Я крайне заинтересовался моим гостем и говорю ему, что любопытствую знать, какого мнения держится он об этом сам?

- Я вам на это, - говорит, - могу смело отвечать: я держусь самого простого мнения и, как мне и очень многим кажется, самого ясного: в экономии природы ничто не исчезает, никакая гадость; за что же должно исчезнуть одно самое лучшее: начало, воодушевлявшее человека и двигавшее его разум и волю? Этого не может быть! Разумеется, утверждают, что все это не материя, а функция; я, однако, этого мнения не разделяю и стою за самостоятельное начало душевных явлений. Конечно, об этом теперь идут и почти всегда шли бесконечные споры, но меня это не смущает: во-первых, истинные ученые за нас... Вон уж и Лудвиг в "Lehrbuch der Physiologie"("Учебник физиологии" (нем.). ) прямо, сознает, что в каждом ощущении, кроме того, что в нем может быть объяснено раздражением нервов, есть нечто особенное, от нерв независимое, а душой-то все эти вопросы постигаются ясно и укладываются в ней безмятежно.
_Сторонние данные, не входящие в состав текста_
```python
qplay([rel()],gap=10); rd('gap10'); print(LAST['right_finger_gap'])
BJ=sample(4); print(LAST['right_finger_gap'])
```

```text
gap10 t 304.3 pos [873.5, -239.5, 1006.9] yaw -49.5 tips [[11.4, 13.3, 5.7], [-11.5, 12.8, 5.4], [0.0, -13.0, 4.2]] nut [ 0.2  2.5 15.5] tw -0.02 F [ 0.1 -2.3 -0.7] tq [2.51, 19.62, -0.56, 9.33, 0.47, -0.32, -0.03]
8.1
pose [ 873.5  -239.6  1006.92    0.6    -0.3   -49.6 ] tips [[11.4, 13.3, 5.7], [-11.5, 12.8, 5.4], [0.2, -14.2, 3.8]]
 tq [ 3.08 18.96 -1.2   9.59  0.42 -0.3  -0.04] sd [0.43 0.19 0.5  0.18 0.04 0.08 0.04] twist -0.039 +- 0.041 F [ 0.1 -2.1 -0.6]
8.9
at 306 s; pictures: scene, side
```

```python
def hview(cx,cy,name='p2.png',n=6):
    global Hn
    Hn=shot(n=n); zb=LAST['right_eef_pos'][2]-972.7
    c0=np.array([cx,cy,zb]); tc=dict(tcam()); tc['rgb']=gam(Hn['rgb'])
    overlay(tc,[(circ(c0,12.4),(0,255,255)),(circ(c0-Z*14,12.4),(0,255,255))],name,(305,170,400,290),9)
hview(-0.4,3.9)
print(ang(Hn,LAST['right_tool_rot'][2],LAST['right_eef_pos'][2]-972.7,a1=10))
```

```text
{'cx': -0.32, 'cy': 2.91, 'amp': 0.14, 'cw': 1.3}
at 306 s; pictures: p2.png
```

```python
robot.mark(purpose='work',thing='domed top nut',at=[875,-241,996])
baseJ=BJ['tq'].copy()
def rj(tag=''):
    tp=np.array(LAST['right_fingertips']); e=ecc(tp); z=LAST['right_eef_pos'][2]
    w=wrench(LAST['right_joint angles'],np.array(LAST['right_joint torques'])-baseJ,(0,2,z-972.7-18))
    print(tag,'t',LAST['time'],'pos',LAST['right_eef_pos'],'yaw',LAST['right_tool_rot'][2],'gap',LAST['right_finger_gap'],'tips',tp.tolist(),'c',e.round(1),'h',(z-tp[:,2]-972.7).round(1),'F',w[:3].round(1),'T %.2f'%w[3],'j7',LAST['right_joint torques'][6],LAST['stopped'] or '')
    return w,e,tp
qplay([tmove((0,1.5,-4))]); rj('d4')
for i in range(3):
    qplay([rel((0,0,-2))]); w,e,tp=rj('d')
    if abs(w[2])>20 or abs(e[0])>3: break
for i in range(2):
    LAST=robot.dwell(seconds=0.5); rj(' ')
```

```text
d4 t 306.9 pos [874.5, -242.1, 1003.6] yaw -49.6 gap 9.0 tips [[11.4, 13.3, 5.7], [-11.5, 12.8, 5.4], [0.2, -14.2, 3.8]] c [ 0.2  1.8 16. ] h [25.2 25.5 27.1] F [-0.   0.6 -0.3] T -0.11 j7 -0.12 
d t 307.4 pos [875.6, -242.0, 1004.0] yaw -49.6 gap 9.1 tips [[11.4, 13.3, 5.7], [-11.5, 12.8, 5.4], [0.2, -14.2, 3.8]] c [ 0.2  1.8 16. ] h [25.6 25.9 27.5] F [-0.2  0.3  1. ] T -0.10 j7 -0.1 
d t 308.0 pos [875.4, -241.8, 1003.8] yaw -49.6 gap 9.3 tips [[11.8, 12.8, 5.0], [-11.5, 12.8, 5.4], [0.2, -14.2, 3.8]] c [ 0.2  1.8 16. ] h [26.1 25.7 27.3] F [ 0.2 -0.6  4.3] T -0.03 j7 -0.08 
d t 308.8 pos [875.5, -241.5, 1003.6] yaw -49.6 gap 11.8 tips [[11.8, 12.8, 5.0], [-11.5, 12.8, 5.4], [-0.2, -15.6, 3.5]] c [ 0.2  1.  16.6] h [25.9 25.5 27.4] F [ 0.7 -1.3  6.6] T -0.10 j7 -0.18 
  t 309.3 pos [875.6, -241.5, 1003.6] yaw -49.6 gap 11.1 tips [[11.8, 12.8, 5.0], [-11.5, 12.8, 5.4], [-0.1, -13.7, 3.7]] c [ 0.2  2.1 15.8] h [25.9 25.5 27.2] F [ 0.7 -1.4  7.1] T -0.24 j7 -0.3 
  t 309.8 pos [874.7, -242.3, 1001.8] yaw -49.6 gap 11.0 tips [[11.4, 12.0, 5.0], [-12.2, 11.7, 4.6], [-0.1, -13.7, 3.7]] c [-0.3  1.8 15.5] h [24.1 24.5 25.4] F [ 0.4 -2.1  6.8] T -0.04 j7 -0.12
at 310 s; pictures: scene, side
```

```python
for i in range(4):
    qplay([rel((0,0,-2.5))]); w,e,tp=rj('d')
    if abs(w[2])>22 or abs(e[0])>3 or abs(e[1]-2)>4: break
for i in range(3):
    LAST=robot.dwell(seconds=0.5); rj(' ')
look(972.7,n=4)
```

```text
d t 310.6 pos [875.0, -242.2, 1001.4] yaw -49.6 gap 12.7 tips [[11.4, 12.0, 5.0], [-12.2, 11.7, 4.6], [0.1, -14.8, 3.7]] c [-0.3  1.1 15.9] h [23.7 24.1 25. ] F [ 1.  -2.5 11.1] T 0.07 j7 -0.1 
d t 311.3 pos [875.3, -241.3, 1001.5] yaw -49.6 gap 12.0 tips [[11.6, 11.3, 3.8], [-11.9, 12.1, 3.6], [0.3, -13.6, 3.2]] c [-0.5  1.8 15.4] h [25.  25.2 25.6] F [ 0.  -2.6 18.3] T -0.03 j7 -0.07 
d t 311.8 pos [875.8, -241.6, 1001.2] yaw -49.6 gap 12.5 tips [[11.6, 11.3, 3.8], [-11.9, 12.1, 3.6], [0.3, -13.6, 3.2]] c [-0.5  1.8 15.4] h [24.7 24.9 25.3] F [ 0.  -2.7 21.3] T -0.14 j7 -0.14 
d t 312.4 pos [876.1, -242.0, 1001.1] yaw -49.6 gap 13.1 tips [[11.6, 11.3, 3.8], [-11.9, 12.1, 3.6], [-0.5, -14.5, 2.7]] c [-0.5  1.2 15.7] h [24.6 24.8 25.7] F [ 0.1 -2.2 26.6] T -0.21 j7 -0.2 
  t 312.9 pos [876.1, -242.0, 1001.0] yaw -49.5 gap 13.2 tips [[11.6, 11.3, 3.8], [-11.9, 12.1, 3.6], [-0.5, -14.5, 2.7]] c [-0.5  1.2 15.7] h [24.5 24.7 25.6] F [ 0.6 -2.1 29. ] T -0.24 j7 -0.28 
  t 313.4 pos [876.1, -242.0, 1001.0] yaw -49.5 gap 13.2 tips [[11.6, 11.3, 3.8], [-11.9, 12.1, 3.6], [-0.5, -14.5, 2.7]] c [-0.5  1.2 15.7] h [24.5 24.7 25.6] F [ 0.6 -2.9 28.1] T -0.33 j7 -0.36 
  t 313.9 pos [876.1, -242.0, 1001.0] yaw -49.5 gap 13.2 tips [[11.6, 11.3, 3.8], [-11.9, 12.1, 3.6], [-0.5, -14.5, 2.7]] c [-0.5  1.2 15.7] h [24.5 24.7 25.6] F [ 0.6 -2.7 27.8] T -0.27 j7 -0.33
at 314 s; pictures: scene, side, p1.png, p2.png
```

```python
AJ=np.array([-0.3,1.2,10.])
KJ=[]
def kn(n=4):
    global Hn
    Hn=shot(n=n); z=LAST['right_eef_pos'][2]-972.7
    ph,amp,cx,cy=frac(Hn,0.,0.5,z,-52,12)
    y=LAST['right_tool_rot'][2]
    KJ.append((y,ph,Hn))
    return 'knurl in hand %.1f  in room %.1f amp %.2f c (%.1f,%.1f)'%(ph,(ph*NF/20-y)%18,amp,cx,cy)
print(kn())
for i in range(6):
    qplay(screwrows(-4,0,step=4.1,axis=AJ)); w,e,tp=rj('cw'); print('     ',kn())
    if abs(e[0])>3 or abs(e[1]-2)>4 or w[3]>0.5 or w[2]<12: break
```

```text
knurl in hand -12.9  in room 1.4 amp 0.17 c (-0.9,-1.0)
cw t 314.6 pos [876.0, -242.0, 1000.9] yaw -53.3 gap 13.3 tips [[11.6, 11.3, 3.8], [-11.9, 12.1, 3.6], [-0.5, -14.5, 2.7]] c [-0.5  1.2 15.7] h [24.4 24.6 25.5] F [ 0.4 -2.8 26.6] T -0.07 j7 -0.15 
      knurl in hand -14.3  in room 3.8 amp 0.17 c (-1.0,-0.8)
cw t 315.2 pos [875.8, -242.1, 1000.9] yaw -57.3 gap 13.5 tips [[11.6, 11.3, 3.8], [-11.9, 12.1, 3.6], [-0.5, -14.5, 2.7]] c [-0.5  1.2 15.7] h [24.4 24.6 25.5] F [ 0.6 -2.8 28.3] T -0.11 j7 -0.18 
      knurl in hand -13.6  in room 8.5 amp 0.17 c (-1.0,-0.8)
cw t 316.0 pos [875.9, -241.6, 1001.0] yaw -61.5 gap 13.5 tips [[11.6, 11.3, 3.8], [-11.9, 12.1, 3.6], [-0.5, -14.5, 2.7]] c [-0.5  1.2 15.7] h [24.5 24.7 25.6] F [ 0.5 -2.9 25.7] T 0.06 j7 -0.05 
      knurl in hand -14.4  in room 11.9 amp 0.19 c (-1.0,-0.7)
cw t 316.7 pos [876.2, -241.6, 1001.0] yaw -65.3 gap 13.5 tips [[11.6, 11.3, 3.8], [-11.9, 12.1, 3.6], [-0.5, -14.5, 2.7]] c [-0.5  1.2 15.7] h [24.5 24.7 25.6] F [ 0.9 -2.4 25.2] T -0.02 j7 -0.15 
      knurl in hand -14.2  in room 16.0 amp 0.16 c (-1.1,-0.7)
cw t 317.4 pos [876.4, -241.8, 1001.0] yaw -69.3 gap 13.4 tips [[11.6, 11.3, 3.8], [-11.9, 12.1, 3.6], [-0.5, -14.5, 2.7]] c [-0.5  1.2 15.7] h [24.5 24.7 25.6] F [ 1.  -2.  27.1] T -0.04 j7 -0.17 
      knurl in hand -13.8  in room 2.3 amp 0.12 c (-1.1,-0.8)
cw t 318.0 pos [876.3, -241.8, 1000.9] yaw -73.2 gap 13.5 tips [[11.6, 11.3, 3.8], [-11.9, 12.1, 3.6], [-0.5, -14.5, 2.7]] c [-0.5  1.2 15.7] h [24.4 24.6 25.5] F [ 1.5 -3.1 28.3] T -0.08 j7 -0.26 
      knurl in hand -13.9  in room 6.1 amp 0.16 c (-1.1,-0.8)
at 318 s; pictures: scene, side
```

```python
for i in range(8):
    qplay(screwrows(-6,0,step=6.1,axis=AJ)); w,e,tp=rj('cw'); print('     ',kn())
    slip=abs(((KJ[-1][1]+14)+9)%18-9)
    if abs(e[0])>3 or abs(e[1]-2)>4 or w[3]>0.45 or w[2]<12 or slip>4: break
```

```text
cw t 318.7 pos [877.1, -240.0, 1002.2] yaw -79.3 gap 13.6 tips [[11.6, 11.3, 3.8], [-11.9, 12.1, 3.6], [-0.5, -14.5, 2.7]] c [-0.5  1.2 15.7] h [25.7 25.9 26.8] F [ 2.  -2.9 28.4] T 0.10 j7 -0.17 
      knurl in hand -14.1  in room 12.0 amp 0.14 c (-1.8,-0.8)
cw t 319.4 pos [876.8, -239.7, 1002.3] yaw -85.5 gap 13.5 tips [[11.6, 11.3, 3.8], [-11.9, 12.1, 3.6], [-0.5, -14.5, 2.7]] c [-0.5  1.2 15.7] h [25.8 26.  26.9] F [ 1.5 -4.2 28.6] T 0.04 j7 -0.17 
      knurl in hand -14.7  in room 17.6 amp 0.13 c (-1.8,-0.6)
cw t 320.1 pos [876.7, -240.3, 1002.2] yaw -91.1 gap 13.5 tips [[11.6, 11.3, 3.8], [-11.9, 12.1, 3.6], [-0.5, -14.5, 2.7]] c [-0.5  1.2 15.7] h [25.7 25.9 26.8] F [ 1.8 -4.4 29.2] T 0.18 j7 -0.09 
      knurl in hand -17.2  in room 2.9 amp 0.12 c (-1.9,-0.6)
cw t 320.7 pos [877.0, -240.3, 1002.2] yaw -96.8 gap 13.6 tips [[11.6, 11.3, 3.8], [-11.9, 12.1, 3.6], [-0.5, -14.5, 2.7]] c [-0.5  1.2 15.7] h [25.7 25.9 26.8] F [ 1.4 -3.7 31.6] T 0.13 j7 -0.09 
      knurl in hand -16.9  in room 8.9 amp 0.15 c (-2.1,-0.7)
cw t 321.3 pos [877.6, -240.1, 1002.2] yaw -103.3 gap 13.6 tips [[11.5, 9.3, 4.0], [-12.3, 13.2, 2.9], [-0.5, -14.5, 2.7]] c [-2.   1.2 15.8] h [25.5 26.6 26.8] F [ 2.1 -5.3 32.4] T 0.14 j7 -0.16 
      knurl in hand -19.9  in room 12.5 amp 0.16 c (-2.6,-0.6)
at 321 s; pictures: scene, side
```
Отрожденский все упирает на то, что даже и самому строителю мира места будто бы нигде нет; а я ему возражаю, что мы и о местах ничего не знаем, и указываю на книжку Фламмариона "Многочисленность обитаемых миров", но он не хочет ее читать, а только бранится и говорит: "Это спиритские бредни". Но какие же спиритские бредни, когда ведь он сам этой книги не читал и даже не знает, что Фламмарион профессор астрономии? Вот таким образом с ним совсем спорить и невозможно.

- Вы метафизик?

- Нет, я в вопросах этого рода редко иду путем умозаключений, хотя и люблю искусную и ловкую игру этим орудием, как, например, у Лаврентия Стерна, которого у нас, впрочем, невежды считают своим братом скотом, между тем как он в своем "Коране" приводит очень усердно и тончайшие фибры Левенхука, и песчинку, покрывающую сто двадцать пять орифисов, через которые мы дышим, и другое многое множество современных ему открытий в доказательство, что вещи и явления, которых мы не можем постигать нашим рассудком, вовсе не невозможны от этого, - но все это в сторону. Я при-, знаю священные тайны завета и не подвергаю их бесплодной критике. К чему, когда инструмент наш плох и не берет этого? Нет, постижение сверхъестественного и духовного метафизическим методом, по-моему, не приносит никакого утешения и только сбивает. Разве иногда в шутку с Отрожденским, когда он издевается над вечностью и отвергает все неисследимое на том основании, что все сущее будто бы уже исследовано в своих явлениях и причинах, ну тогда я, шутя, дозволяю себе употребить нечто вроде метафизического метода таким образом, что спросишь: известно ли ученым, отчего кошки слепыми рождаются? отчего конь коню в одном месте друг друга чешут? отчего голубь в полночь воркует? "Неизвестно!.." Но, говорит, - "это вздор!" Как вздор? Вот уж сейчас отсюда прямо и пойдет несостоятельность и посылки на то, что еще "откроют". Дай бог, конечно, открытий, я их жарко желаю, - не по своей, разумеется, должности, - но все, что ученые откроют, то все в нашу пользу, а не в пользу материалистов. Вон материалисты невесть как радовались работам над мозгами, а что вышло? Открыто, что мозг свиньи и дельфина очень развит, а собака ведь умнее их, хоть мозг ее развит и хуже. Вот вам и доказали!